In re Laura SHEEDY, Debtor. Laura Sheedy, Plaintiff, Appellant, v. Deutsche Bank National Trust Company, as Trustee; and JPMorgan Chase Bank, National Association, Defendants, Appellees.
No. 14-1246.
United States Court of Appeals, First Circuit.
Sept. 1, 2015.
Donn A. Randall, with whom Carol E. Kamm, Jamie L. Kessler and Bulkley, Richardson and Gelinas, LLP, were on brief, for appellees.
Before HOWARD, Chief Judge, TORRUELLA and KAYATTA, Circuit Judges.
TORRUELLA, Circuit Judge.
This case involves an attempt by a Chapter 13 debtor to avoid foreclosure on her residential mortgage through a lender liability suit in an adversary proceeding within her bankruptcy case. Agreeing with the bankruptcy court, we find all claims to be either time-barred or without merit, and therefore affirm its grant of summary judgment in favor of the creditors.
I. Background
A. The Loan and Mortgage
We reviеw the facts in the light most favorable to Debtor-Appellant Laura Sheedy, the party opposing summary judgment. See Rosaura Bldg. Corp. v. Municipality of Mayaguez, 778 F.3d 55, 58 (1st Cir.2015) (citing Agusty-Reyes v. Dep‘t of Educ. of P.R., 601 F.3d 45, 48 (1st Cir. 2010)); In re Iannochino, 242 F.3d 36, 39 (1st Cir.2001) (applying the same standard in a bankruptcy appeal). Sheedy and her husband are self-employed and have worked in various real estate businesses. She considers herself “relatively sophisticated in real estate matters (but not finance),” and she has held a real estate broker license since the early 1980s.

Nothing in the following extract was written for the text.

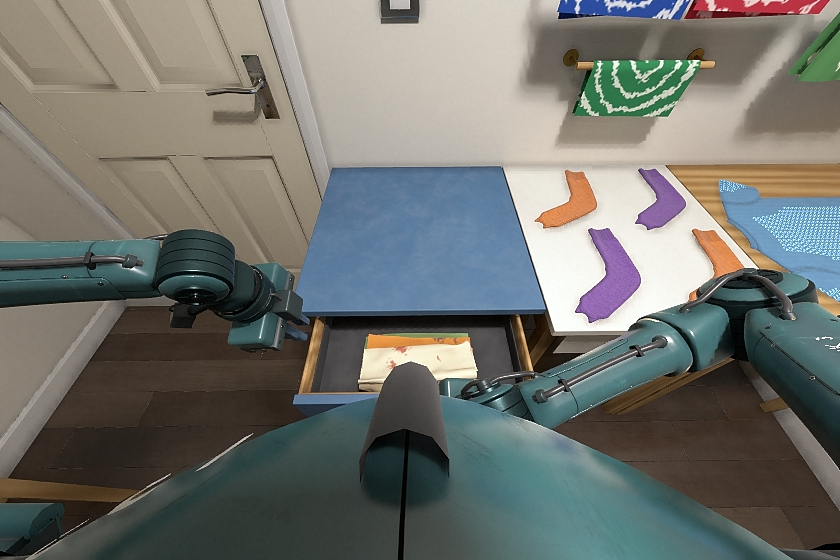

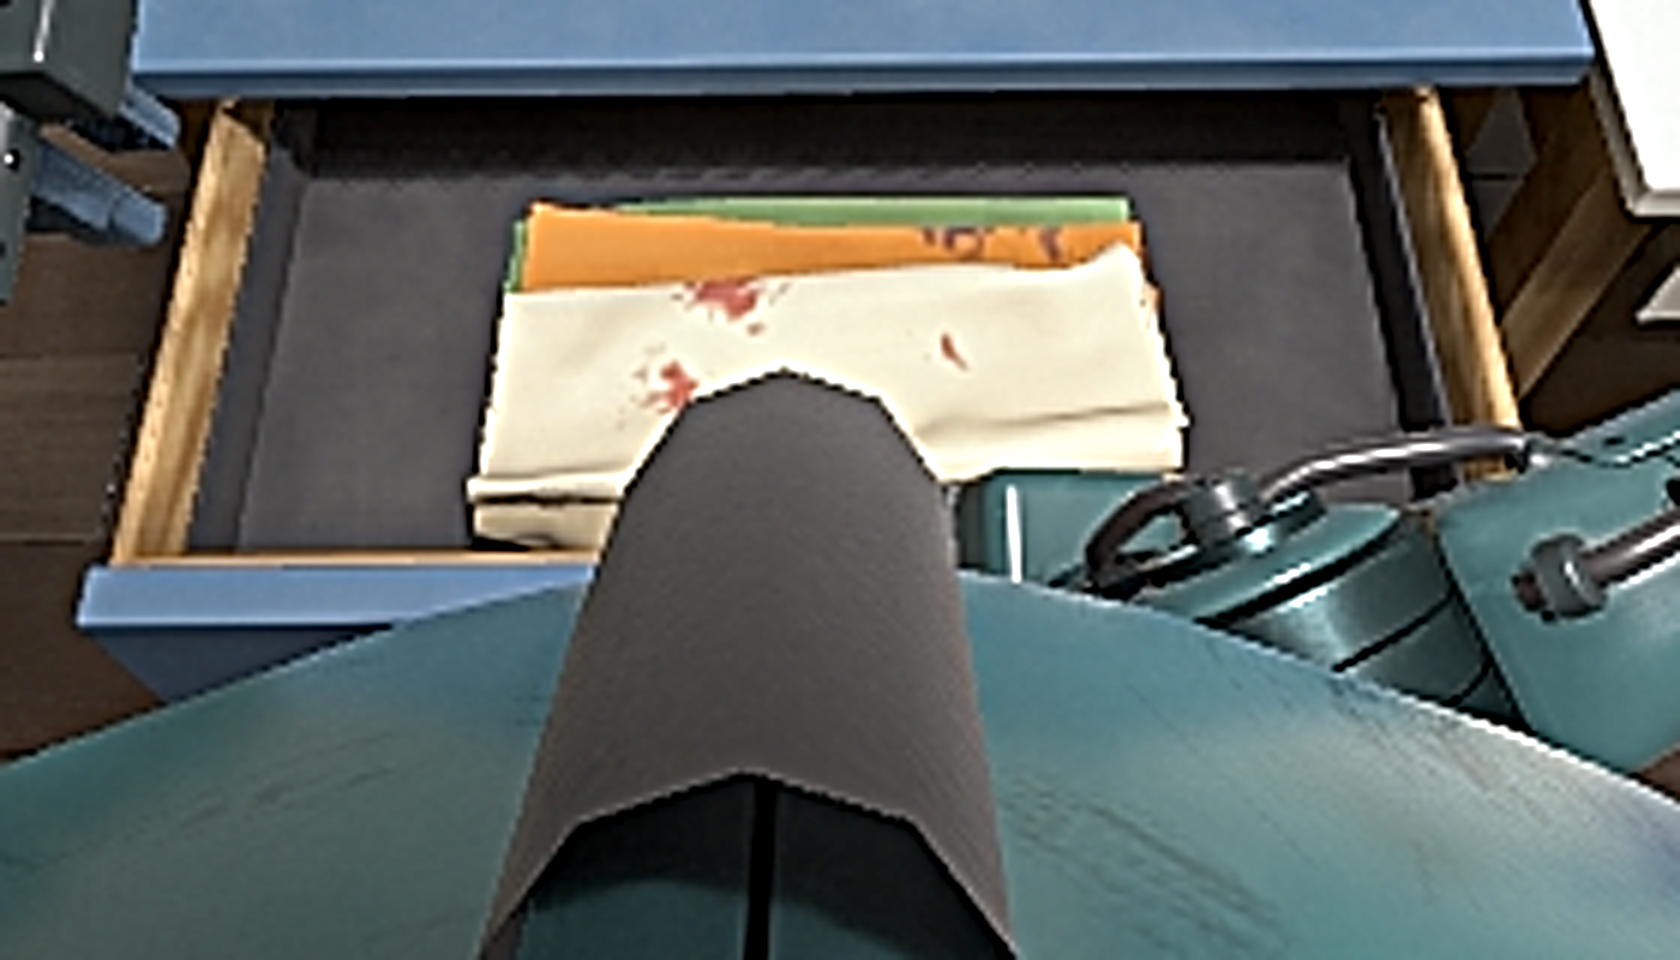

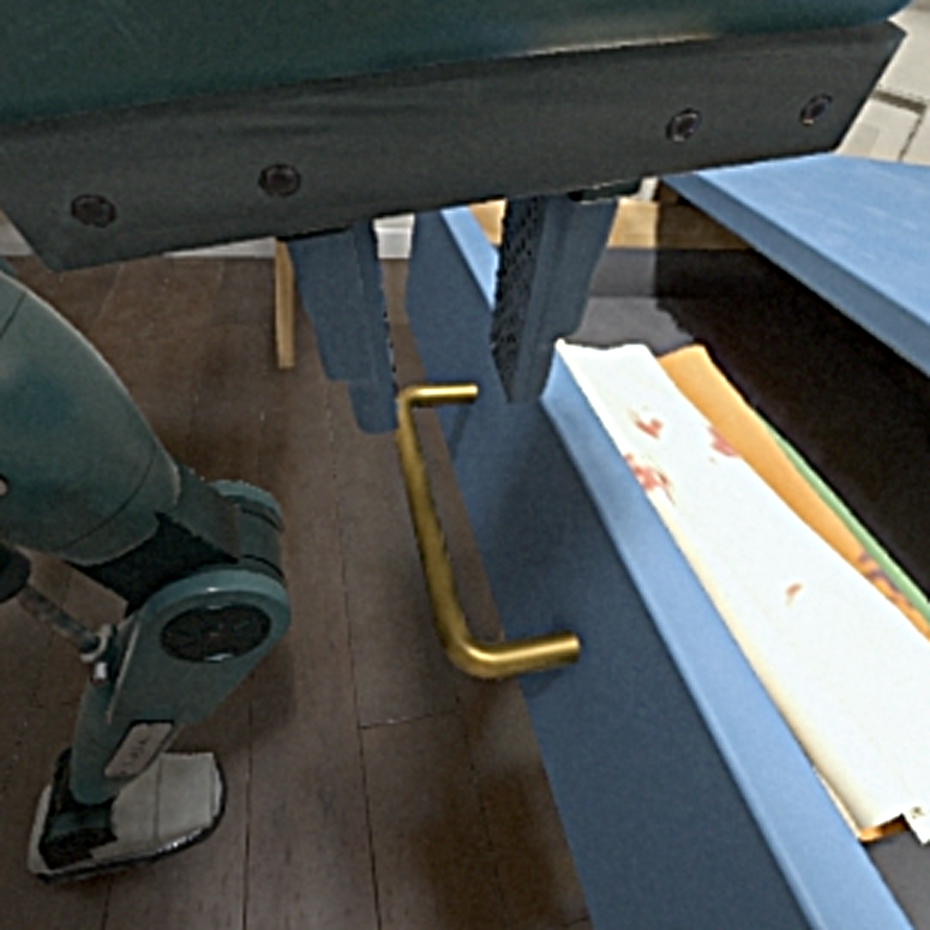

In 1987, Sheedy and her husband purchased a residence in Lexington, Massachusetts. Over the years, the couple continually transferred the property‘s title amongst themselves and the Cardinal Trust (the “Trust“)—in which Sheedy holds a beneficiаl interest and is also the trustee—with the purpose of refinancing or using loan proceeds for other legitimate purposes. In one such transaction in 2003, she conveyed title from the Trust to herself. Then, in 2004, she refinanced the property (the “2004 Transaction“). For the 2004 Transaction, Sheedy executed a promissory note (the “Note“) for $810,000 in favor of Washington Mutual Bank (“WAMU“). A mortgage corresponding to the 2004 Transaction (the “Mortgage“) was also given to WAMU and was properly recorded on April 21, 2004.
The Note provided for an interest rate of 3.625% for five years. Then, the interest rate was set to change annually by adding 2.75% to the weekly average yield on United States Treasury securities adjusted to a constant maturity of one year, based on an index issued by the Federal Reserve Board. Whatever the resulting rate was under that formula, the terms of the Note required that it be between 2.75% and 8.625%. Additionally, after the first adjustment following the initial five-year period, all other changes could not be by increments of more than 2%. The initial monthly payment under the Note was $4,109.56, but the terms of the Note were amended in an addendum so that Sheedy would only pay interest during the first five years. This resulted in Sheedy only having to pay $2,446.87 monthly for the first five years.
In 2008, federal regulators closed WAMU and the Federal Deposit Insurance Corporation (“FDIC“) was named receiver. JPMоrgan Chase National Association (“Chase“) acquired certain WAMU assets from the FDIC, including an assignment of the Mortgage. Chase then assigned the Mortgage to Deutsche Bank National Trust Company (“Deutsche Bank,” and, together with Chase, the “Secured Creditors“), as Trustee for WAMU Mortgage Pass-Through Certificates Series 2004-AR4 (the “Securitized Trust“). Chase continued servicing the loan.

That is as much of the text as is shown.